RELATED RESEARCH Utilizing accelerometer and gyro sensors for activity recognition and 3D gestures is a very active research field. One of the most exhausting studies on the current state of hand gesture interaction is presented by LaViola and Keefe(LaViola, Keefe 2011). Non-conventional methods for moving and interacting in virtual spaces have been studied especially in conjunction with immersive virtual environments where the user is engulfed within the environment by virtual glasses or such (Bowman, Johnson & Hodges, 1999). Also, Dang et al. incorporate a spatial interaction device as one of their control methods (Dang et al. 2007).

Various machine learning techniques for accelerometer gesture recognition exist, such as Hidden Markov Models (Kela et al. 2006) or simpler but effective methods such as using path distances between 3D gesture trails as a decision function (Kratz, Rohs 2010; Kratz, Rohs 2011).
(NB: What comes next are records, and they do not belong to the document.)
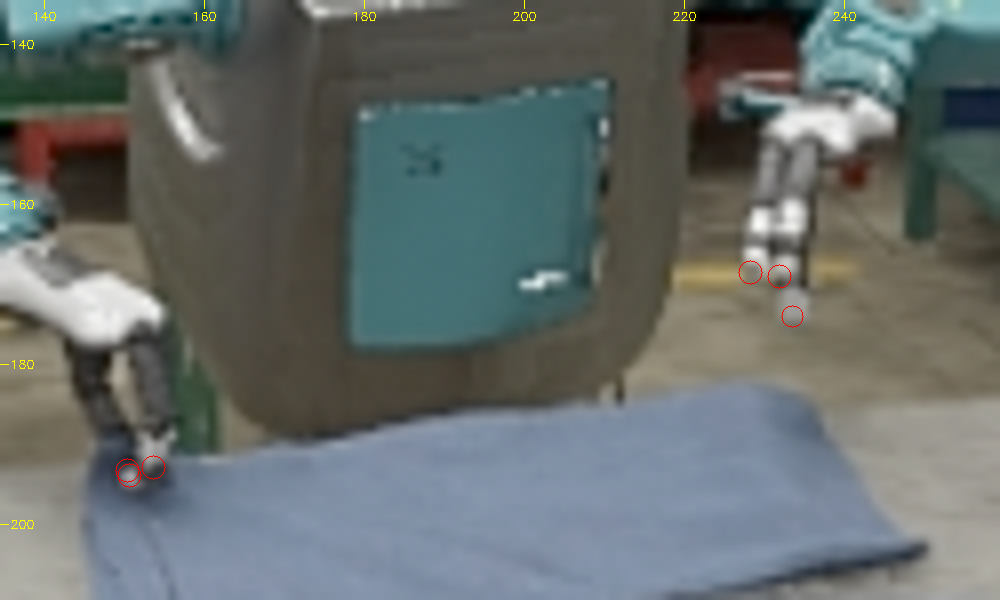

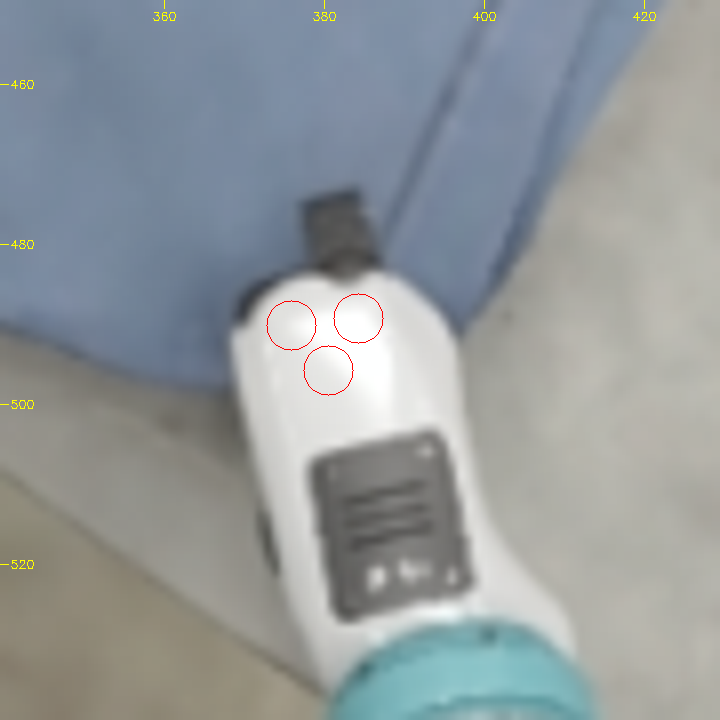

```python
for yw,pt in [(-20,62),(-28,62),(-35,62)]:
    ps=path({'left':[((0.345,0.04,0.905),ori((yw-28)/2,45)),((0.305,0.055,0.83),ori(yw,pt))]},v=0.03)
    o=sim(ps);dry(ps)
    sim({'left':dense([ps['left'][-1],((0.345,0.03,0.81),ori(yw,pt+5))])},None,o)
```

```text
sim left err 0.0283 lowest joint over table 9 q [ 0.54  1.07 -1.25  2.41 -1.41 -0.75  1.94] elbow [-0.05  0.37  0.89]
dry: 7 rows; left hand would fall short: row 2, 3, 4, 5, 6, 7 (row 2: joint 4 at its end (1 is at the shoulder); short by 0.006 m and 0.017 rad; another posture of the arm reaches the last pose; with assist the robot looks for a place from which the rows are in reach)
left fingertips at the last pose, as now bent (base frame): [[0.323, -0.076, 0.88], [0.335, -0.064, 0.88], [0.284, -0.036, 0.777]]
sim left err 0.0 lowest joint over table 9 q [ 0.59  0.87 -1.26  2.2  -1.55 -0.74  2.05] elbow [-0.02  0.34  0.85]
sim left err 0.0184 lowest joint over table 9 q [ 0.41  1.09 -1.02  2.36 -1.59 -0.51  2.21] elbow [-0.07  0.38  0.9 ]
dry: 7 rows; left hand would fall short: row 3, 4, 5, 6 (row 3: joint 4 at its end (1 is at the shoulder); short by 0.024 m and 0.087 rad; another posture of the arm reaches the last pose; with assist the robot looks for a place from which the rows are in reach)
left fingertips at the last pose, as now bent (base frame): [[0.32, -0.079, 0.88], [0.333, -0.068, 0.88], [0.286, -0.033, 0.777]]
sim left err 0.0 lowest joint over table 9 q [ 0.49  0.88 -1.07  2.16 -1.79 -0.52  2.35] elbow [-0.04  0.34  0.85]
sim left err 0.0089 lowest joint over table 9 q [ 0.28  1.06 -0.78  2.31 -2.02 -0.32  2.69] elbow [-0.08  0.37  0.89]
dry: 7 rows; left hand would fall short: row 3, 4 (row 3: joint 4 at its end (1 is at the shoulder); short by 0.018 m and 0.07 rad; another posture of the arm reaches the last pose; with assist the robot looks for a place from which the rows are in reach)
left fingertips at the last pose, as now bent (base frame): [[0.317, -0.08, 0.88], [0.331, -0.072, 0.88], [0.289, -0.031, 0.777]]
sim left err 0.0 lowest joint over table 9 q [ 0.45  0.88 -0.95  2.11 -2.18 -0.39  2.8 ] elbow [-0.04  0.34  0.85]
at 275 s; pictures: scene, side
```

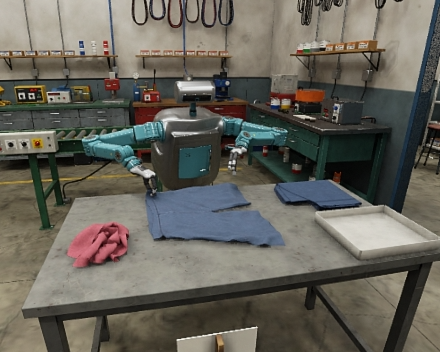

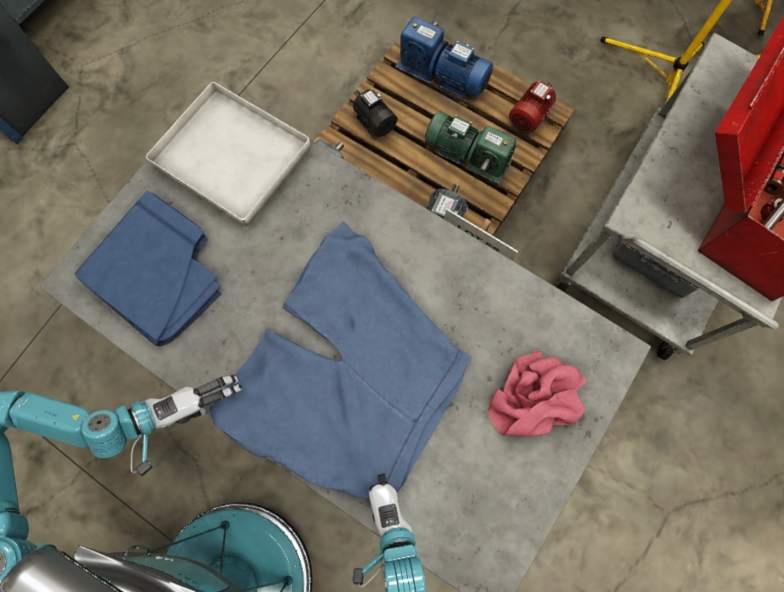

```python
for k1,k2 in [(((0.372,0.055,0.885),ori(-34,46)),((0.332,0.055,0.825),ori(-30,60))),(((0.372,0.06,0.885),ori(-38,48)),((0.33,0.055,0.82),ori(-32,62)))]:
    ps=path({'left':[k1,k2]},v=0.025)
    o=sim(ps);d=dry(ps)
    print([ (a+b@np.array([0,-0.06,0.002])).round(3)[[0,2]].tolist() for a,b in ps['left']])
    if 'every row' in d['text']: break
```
Eye-gaze tracking has been under research for decades because of its potential usages as an UI input device for various applications. Traditionally, the eye-gaze tracking has been used for point-and-select operations in 2D UIs (Hyrskykari, Majaranta & Räihä, 2005; Jacob, 1991).However, recent studies show interest for gaze based interaction in 3D virtual spaces. In (Castellina, Corno,2008), various input methods, including gaze, keyboard, and mouse, were compared in a 3D game. The results showed interest towards eye based control applied to 3D environment navigation and game controlling. The study in (Smith, Graham, 2006) showed that participants felt more immersed when using the eye-gaze tracker for input in 3D games. In (Istance, Vickers & Hyrskykari 2009), the eye-gaze tracking was compared to the standard keyboard and mouse as an input method for special use cases in Massively Multiplayer Online Role-Playing Game (MMORPG) World of Warcraft and virtual world Second Life. The result showed that the task completion times were very similar between gaze and traditional methods. Although the remote eye-gaze tracking has been successfully used in studies before, the experiments are usually done in controlled environments with accessories like a chin rest, which greatly reduces the users comfort level (Hansen, Ji 2010). Due to the individuality of eyes, susceptibility to head motion and light conditions, the remote eye-gaze tracking still remains as a challenging task (Hansen, Ji 2010). Because of these limitations, the technology still lacks usability requirements which are preventing its widespread use as an input device.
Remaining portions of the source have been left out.